Back in Australia, Willacy’s Freedom of Information requests were denied.
The Brereton Inquiry (an internal trust-me military inquiry) actually exonerated the brass of “direct responsibility”. Yet even MP Andrew Hastie, a former SAS officer, challenged the leadership’s ignorance of war crimes. Ultimately Brereton’s dismissal of leadership accountability was lose-lose for the brass; if they didn’t know then they are grossly incompetent and should be dismissed.
The code of silence
For me, the ultimate merit of Rogue Forces is Willacy’s going beyond the crimes to explore complicity in the code of silence and its high personal cost to decent soldiers.
Willacy points out the reasons why decent fellow soldiers remained silent. There was herd compliance based on a loyalty to the SAS that overrode the Geneva Conventions, fear of isolation, losing a valued career, and justified fear based on psychopathic intimidation;
“I genuinely believed that if they’d have had the opportunity if we’d raised certain things, that they had the capability — they’d already proven it — to put a bullet in the back of your head and just turn around and say it was the Taliban.”
Further for consideration is the code’s endemic social programming; Australia has an anti-dibber-dobbing culture. Children learn it at school, and all of us are familiar with the code: “Everyone hates a dobber or squealer, or rat, rat fink, sneak, snitch, traitor.”
The code is rife; it’s in the military, the police (deaths in custody), the government, the churches, the banks, the media, sport, education (Tudge censoring our Black history), and among victims of domestic violence and sexual abuse.

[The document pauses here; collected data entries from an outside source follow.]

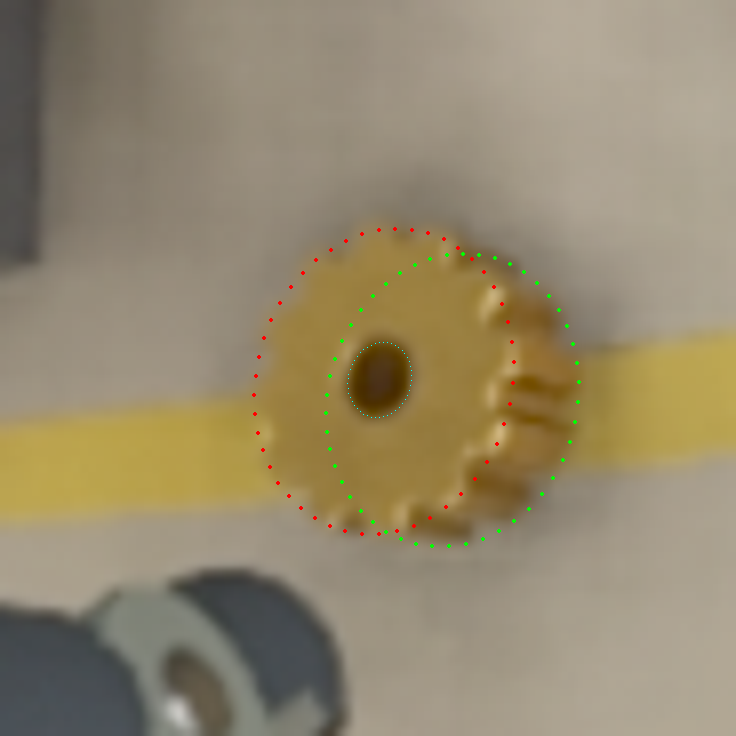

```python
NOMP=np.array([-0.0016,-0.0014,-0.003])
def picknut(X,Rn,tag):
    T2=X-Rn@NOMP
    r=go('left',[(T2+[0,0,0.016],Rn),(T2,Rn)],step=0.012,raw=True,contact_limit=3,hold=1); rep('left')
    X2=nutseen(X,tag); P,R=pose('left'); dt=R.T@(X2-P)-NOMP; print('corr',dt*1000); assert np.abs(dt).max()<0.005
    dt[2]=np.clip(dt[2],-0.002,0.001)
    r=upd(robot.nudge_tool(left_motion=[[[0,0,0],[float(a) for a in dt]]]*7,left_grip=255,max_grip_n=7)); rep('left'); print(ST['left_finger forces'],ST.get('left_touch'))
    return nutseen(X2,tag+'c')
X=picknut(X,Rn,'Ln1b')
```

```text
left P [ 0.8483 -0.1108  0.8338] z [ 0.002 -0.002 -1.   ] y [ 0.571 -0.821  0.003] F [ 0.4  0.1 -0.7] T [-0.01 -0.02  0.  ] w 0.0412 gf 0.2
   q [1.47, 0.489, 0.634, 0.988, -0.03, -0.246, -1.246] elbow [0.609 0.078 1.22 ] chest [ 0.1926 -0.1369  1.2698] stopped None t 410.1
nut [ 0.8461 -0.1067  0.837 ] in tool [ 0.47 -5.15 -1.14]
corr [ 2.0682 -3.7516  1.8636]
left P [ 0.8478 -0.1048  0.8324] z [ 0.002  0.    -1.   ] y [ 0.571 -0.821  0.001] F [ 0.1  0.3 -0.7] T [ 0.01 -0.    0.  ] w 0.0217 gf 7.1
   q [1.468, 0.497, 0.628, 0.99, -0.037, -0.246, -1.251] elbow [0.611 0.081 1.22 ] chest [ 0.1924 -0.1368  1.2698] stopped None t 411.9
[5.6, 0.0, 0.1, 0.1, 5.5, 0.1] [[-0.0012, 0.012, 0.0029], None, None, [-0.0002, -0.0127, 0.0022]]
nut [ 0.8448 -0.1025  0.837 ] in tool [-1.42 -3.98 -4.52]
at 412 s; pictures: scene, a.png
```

Ergo, perversely this code protects the bullies and multiplies their victims while perversely whistleblowers suffer e.g. Jeff Moss, Peter Fox, David McBride, Julian Assange, Witness K and Bernard Collaery who face social ostracism, lose careers, endure financial loss, death threats and are persecuted by governments to deter future whistleblowers.
Despite the profusion of depravity, from the ignoble darkness Willacy salvages the human soul — the repository of and the verve of our conscience, compassion, and morality and its insistent pressure on us to do the right thing.
“I could have and should have done more. Speaking up may have minimised or prevented more unnecessary and unlawful deaths. I hold responsibility for my silence and inaction.”
Willacy probes among his whistleblowers the effects of moral injury that their silence inflicts; PTSD, sleeplessness, nightmares, excessive boozing, “a deep well of shame”, “unquenchable guilt”, rage, grief, agonising memories, violence, pointlessness, feeling compromised, loss of trust in self and others, self harm, attempted suicide, self-alienation — “not the person I thought I was”, “I couldn’t look at myself anymore”.
By having reached a point “where the truth is more important” than self-interest, each of the whistleblowers are freed from the code’s in-built fears to testify to the truth that it was an unjust war, that the SAS violence was worse than the Taliban, “and see that we were the guys in there murdering and invading and not there to do something honourable”.
This is the point of courage, truth and integrity regained.
And we too must hold fast to our responsibility to speaking out and to act.